The American officers cheered every time I flattened one of Victor’s men. After Victor caught his breath enough to call off his guys, I asked the American soldiers if they’d seen a telephone truck full of shotgun-toting desperadoes. A lieutenant told me RFK and my parents were parked in the vast plaza out in front of the Volkshalle.
“Mom,” I commed. “You’re in the Great Square?”
“Yes,” she answered. “Where are you?”
“On my way to you. I’ll be there in half a minute.”
I found them in a van labeled BERLIN TELEFON. Director Kennedy was sending orders to all his operatives and didn’t notice me as I approached the back of his truck. He must have felt the vehicle shift on its suspension when I climbed in, because he turned to see who it was.
“Scarlet! Hey, great work—”
My boot bashed into his baby-maker and Bobby K went down like a slide trombone. I leaned over him to yell the same thing I’d told Victor.
>
“Old man, you risk my mother’s life again—” I tilted his head so he could see me. “—and I’ll kick you till you’re dead!”

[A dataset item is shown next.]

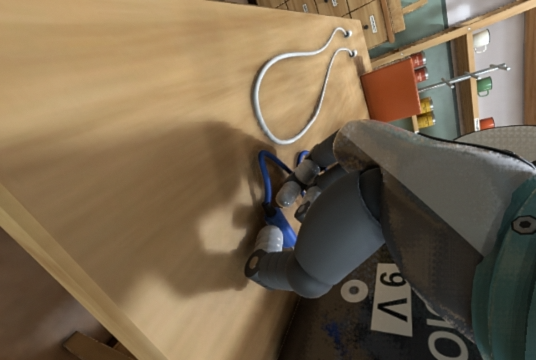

My parents looked on in horror, but when my father heard what I said he broke out laughing. Mom shifted her eyes to me then immediately forgot about the groaning scion of American society.
“Alixandra!” She tossed her comm-set off her head and pulled me to her like I was a big teddy bear. Next Dad hugged me, which gave Mom a better look at me.

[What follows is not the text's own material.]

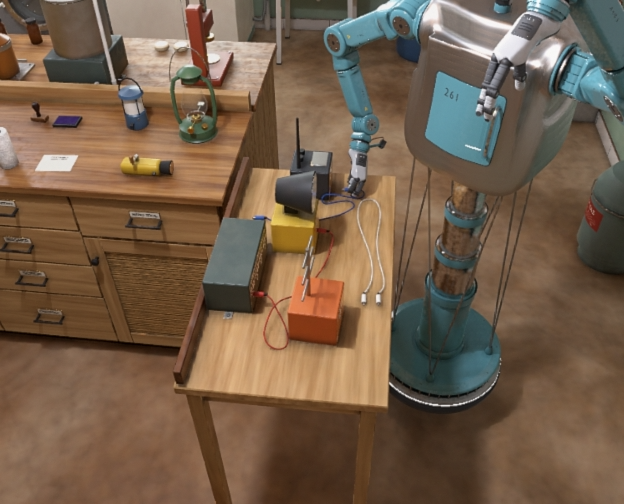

She burst into tears. “My God, angel, what happened to you?” The more of me Cleo saw, the more upset she became. “There are bandages all over you! Half your hair is burned off! One of your eyebrows is missing!”
I hadn’t noticed the eyebrow.
Cleo was still going. “…your skin looks terrible! You’re much too thin. Are you limping? What happened to—”
“Mom!” I grabbed both her hands. “Enough! I’m all right, okay?” I wrapped my arms around her and we buried our faces in each other’s hair. My dad embraced both of us, pressing his head against ours.
Bobby rolled onto his back. “Very, ah…very touching,” he wheezed. “Now one of you help me up.”
That was almost a week ago. By now, Director Kennedy has returned to D.C. with everybody from Med-Tech, Admin, Info, and the Front Desks. My parents went with him, but not before we had a few days together in the smoldering wreckage of the twentieth century’s greatest superpower. A very Nico family sort of vacation.
Even stranger than the setting was how our little holiday included Falcon. This was fine for me, a little weird for Dad, and very difficult for Cleo.
Since F-Bird and I completely missed each other’s childhoods I’m not sure he’ll ever feel like a sibling, but one way or another I can see him as part of our lives.
My father is taking the phlegmatic, been-through-hell-and-back route. My daughter springs me from eight years of captivity? Great! My mortal enemy has left behind a clone of me? Sure! My clone works in the same office as me? All right, whatever you say! Dad is happy just to be here.